Lauper Shakes Her Bad Vibes

by cyndilauper

Singer sets return with ‘A Night to Remember’

A NOT-SO-FUNNY THING Happened to Cyndi Lauper on the way to completing her new album, A Night to Remember: She made a movie. It was called Vibes, and it was a real clinker. Perhaps most damaging to Lauper’s career as a singer, though, was the single she recorded for the film. After the two hit-packed albums, She’s So Unusual and True Colors, the song she recorded for Vibes, “There’s a Hole in My Heart (That Goes All the Way to China),” proved the first unequivocal flop of Lauper’s solo career.

“The movie had some repercussions,” Lauper says by way of explaining the two-and-a-half-year lapse between True Colors and A Night to Remember.
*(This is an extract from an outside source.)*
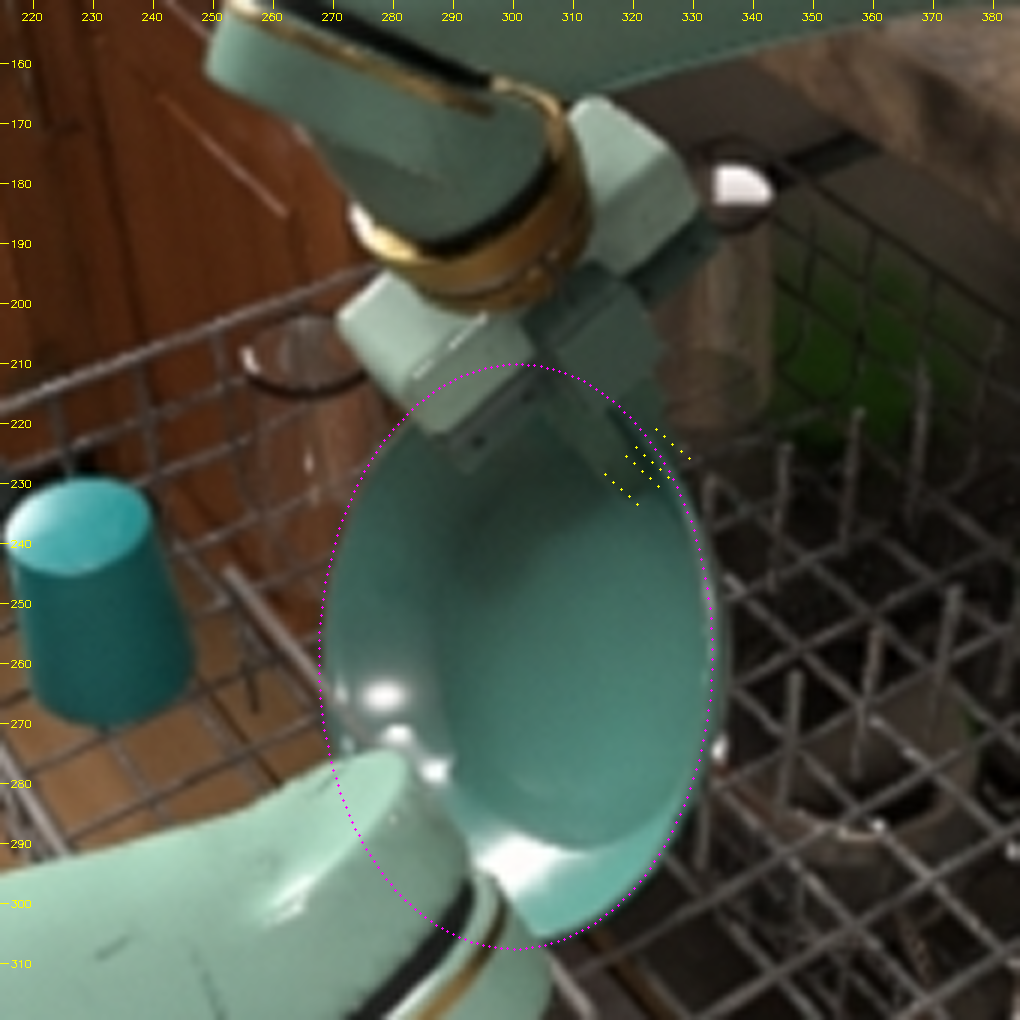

Originally slated for release last fall, the album was pushed back while the singer reworked it, adding several new songs and remixing its original tracks. “The album did change in a lot of ways,” she says. Then, considering her desire to still make films, she adds, “That’s the last time I’ll take a part because of the part, hoping that the script will get better. It never does.”

Lauper was also deeply affected by a trip she made last fall to the Soviet Union as part of a contingent of American songwriters that included Billy Steinberg and Tom Kelly, her collaborators on the song “True Colors.” Far from home, the singer underwent a reaffirmation as an artist.

“You become in the profession of ‘being famous,’ as opposed to what you started doing in the first place, which is the music, the writing and the creation part of it,” she says. “I had lost touch with that because of all the business obligations. I didn’t feel like an artist anymore. So I went back to my roots. I’m not Russian, but I was thinking of the farthest place on the earth I could go. And I just stopped all the other things that I could’ve done, and I did that and went back to the writing part and the craft and got to mix with other writers.

“Russia is a strange place, because they want so much to create, and they really remember what it’s all about. We forget the writing and how great is is just to do what you love to do. Over there, it’s so hard to do what you love to do. For instance, videos are outlawed. These guys are dying to make videos. And there are a lot of underground bands that are really, really fantastic. The lyrics are prolitic, and they’re not like greeting-card songs, you know, which of course strikes a chord in me.”

Lauper is referrring to “True Colors,” which, after climbing to the top of the charts, was licensed by Kodak for film commercials. (She doesn’t own the song, penned by Kelly and Steinberg) The commercials “got to me.” She says. “But that wasn’t me. When I sang True Colors, it was strictly something about the inside of people. It had nothing to do with ‘Will you buy this product?’ And there’s a strange twist because we are on a business where you buy the product. I do something that I want to be universal and really strike a common chord that’s in all of us, then usually some big company comes along and says, “Hey, we wanna buy that.” So I always have a problem with that.”

The writing credits for A Night to Remember read like a who’s who of hit makers: Kelly and Steinberg co-wrote six of the album’s eleven songs either on their own or with Lauper and Christina Amphlett of the DiVinyls; Desmond Child (who was coauthored hits for Aerosmith and Bon Jovi); Franke Previte (who co-wrote tow of the hits from Dirty Dancing) and Diane Warren (whose latest hits is Elton John and Aretha Franklin’s “Through the Storm”) also contributed tunes. Backing musicians include Eric Clapton, bassists Bootsy Collins and T Bone Wolk, singer Larry Blackmon and zydeco accordionist Rocking Dopsie.

“It’s not enough to be yourself again,” says Lauper. “For me, anyway. If it’s just about growth and development, that’s not hard to do, ’cause you really have to grow and develop. I’m hellbent. I got this vision in my head, and I just have to get it out; I have to create it. So I’ll go out on a limb a little bit and do something a little more dangerous, because the result could be great.”